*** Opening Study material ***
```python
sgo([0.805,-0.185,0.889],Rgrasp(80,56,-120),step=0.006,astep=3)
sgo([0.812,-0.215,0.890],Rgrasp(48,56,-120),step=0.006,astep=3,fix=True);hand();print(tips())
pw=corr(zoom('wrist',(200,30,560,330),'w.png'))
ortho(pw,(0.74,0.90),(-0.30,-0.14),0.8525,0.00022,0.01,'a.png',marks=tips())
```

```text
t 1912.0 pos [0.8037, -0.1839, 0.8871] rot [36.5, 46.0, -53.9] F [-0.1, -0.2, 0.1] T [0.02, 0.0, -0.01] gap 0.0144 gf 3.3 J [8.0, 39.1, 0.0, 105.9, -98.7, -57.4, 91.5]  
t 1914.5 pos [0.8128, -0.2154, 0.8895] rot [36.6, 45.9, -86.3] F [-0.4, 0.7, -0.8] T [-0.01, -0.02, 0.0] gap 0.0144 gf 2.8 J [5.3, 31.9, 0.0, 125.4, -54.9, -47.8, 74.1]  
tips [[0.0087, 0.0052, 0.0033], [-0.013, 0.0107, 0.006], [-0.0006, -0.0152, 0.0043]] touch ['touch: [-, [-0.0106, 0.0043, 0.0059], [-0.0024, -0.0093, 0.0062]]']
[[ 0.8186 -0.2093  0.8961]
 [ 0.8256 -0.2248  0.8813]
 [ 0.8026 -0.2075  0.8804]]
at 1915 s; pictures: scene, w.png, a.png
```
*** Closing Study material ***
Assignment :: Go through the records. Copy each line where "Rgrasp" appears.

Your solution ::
sgo([0.805,-0.185,0.889],Rgrasp(80,56,-120),step=0.006,astep=3)
sgo([0.812,-0.215,0.890],Rgrasp(48,56,-120),step=0.006,astep=3,fix=True);hand();print(tips())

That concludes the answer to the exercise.